Critique ETIENNE CLIQUET



LES ARAIGNEES DE LA TOILE d’Etienne Cliquet



L’ordigami, contraction d’ordinateur et d’origami, est une pratique anachronique qui se fonde sur l’art japonais de l’origami qui consiste à plier une feuille de papier pour créer une sculpture. C’est un art du pliage assisté par des programmes informatiques permettant d’accéder à des formes sculpturales toujours plus complexes.

Les usages de l’ordigami sont pour ainsi dire infinis, la seule limite étant l’imagination de son créateur. En hommage à l’ouvrage sur le Pli de Gilles Deleuze, heureux sont ceux qui, en touchant aux correspondances qui unissent les plis de l’âme à ceux de la matière, accèdent aux portes de l’entendement et de la compréhension de ce qui nous entoure. Tout comme de nombreux passionnés du pli, la démarche artistique d’Etienne Cliquet élève le pli au rang de paradigme esthétique, de schème de pensée philosophique.

L’origami est matière à de multiples réflexions, telle que la question des réseaux, des théories de l’information, des lois de la physiques, de l’architecture, des voyages spatiaux, des processus de création artistique, de la politique, la mode, la cuisine… Toujours en quête de rendre explicite ce qui ne l’est pas, Etienne Cliquet sur son blog Ordigamiexplicare qui signifie déployer, terminer, expliquer, de plicare, plier ». Aucun domaine n’échapperait à la tautologie du plier et du déplier, et Araignées de la toile ne fait pas exception. rappelle l’étymologie première d’« explicite » : « du Latin

Pour son créateur, ces Web spiders sont l’expression de ces fameux robots, ou bots, qui parcourent sans relâche et jusque dans ses moindres recoins, le vaste territoire d’Internet, pour le cartographier et l’indexer. Pour nous, simple utilisateur lambda de moteur de recherche, ces butineuses d’informations sont des aides précieuses : sans leur secours, il serait bien difficile de cheminer dans les réticularités du réseau. Nous ne pouvons emprunter une voie, sans qu’elle ne l’ait préalablement tracée.

Ces discrètes arpenteuses dissimulent une réalité bien obscure : elles sont les agentes des sociétés de contrôle, ou bien du marketing intrusif. Avide d’information, elles s’immiscent jusqu’au tréfonds de nos disques durs ; curieuse, nos moindres dérives sont consignées. En nous conviant à la transparence de l’information, ces petites araignées cachent la monstruosité tentaculaire et virale des nouveaux maîtres du réseau.

L’on peut les considérer plus prosaïquement et métaphoriquement. Ce sont avant toutes choses des animaux qui tissent une toile destinée à la capture, constituée d’un treillis d’interconnections complexes de lignes et de points.

Cette arachnide, bien que sujette aux craintes et à la répulsion, reflète ce que nous sommes en tant qu’utilisateur et créateur du réseau Internet : des tisseurs de toile qui se déplacent dans l’espace de point en point, pour les connecter les uns aux autres. Pour être plus précis, nos déplacements dans l’hypertexture réticulaire d’Internet s’effectuent par pliage de distances. Prenez les deux bords d’une feuille, rapprochez les : la distance et le temps de trajet entre les deux extrémités deviennent nuls.

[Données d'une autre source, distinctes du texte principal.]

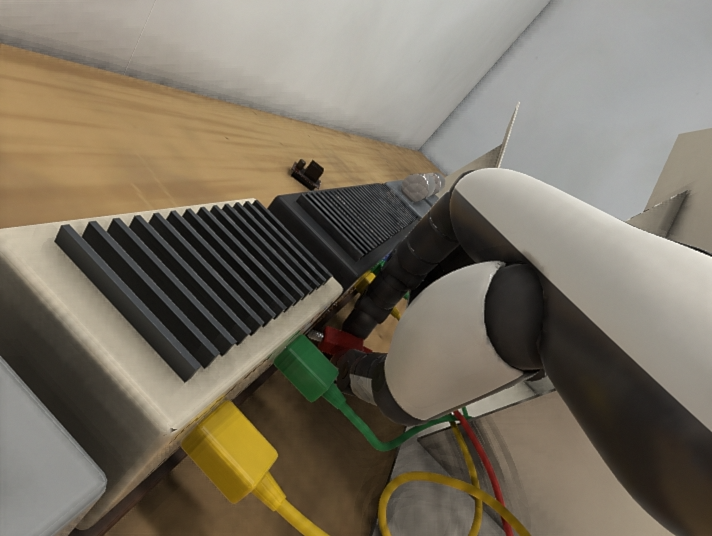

Ainsi, nous serions des travailleurs de fond de la trame, des artistes et stratèges de la rhizomatique. Et en observant le diagramme du pliage qui donnera forme aux futures araignées, on ne peut que constater que le déplié est lui-même constitué d’un réseau logique de pliages ordonnés.

Ces petites tarentules/sculptures, sauteuses et fileuses de toile deviennent la figure médiatrice de plusieurs types d’informations ; leurs fragilités n’auraient d’égale que la complexité de leur structure. Constituées par un programme, leurs diagrammes sont la mémoire « génétique » de leur forme. Pour son concepteur, c’est l’information d’une sculpture en 3D reproductible, la plus facilement diffusable sur le réseau. Enfin, l’araignée est elle-même une indexeuse de ces liaisons informationnelles.

Les Web spiders d’Etienne Cliquet, comme invitation à penser la diversité des formes d’informations, ne doivent pas nous faire oublier que c’est dans la pratique, par la répétition et la minutie du geste qu’elles prennent forme.



Texte sur Web Spider d'Etienne Cliquet pour la galerie DUPLEX à Toulouse.